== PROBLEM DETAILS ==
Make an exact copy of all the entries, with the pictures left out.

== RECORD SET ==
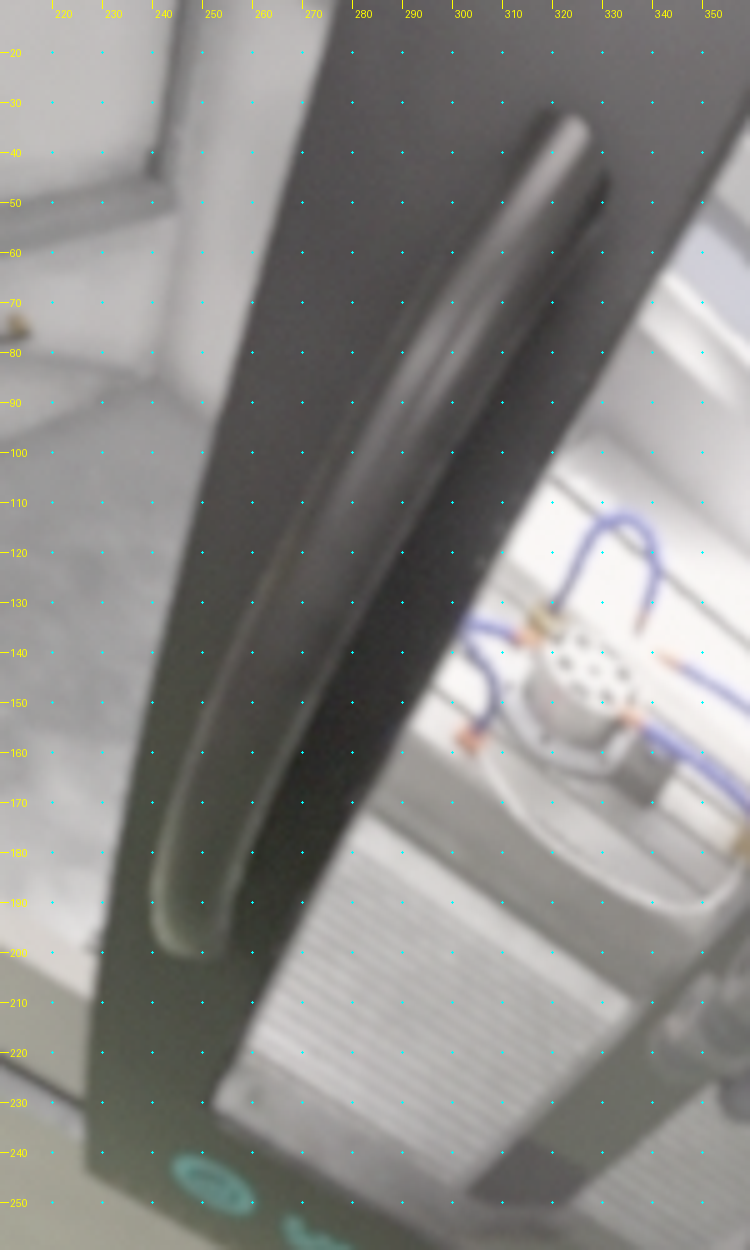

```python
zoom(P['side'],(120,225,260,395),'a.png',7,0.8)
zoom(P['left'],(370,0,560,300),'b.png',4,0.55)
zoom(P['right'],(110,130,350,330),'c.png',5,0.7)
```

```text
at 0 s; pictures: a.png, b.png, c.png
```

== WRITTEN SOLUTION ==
```python
zoom(P['side'],(120,225,260,395),'a.png',7,0.8)
zoom(P['left'],(370,0,560,300),'b.png',4,0.55)
zoom(P['right'],(110,130,350,330),'c.png',5,0.7)
```

```text
at 0 s; pictures: a.png, b.png, c.png
```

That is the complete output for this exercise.